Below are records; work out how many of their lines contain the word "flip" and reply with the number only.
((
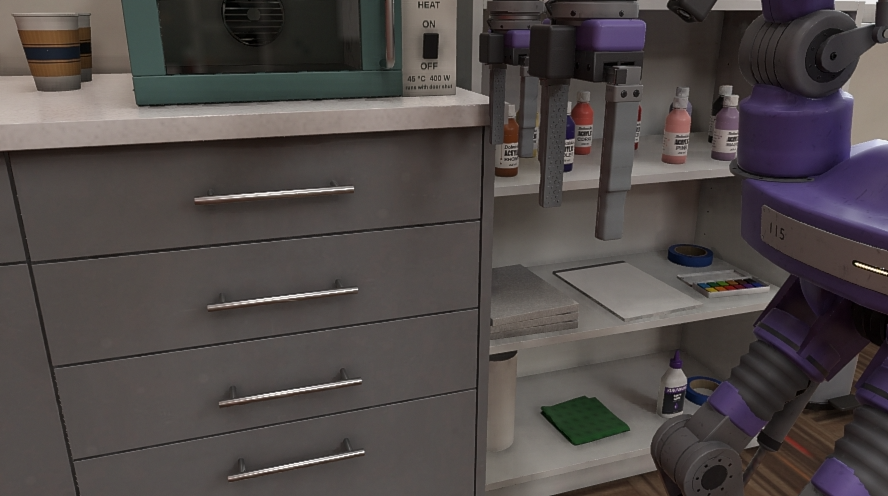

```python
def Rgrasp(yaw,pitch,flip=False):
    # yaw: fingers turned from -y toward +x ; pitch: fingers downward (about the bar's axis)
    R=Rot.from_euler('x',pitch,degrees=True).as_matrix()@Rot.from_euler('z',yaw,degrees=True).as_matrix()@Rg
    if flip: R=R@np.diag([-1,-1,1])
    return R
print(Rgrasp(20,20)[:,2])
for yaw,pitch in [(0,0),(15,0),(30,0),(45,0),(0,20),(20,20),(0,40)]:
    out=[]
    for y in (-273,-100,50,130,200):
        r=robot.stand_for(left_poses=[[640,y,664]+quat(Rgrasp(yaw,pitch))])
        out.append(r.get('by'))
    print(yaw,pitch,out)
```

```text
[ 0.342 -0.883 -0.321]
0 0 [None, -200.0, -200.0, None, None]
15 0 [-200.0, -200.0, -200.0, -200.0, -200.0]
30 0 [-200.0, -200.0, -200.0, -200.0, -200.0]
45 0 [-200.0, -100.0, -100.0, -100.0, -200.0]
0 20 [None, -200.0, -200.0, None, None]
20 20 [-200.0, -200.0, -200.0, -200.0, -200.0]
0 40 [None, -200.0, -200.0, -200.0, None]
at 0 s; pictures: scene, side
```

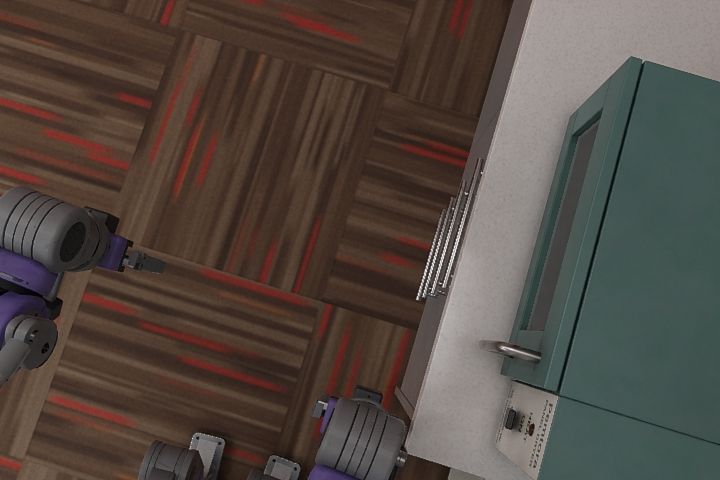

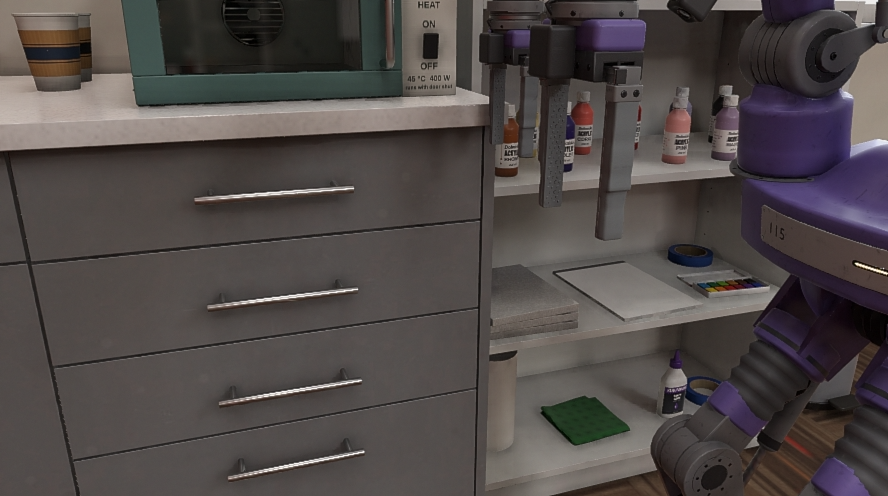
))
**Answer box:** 2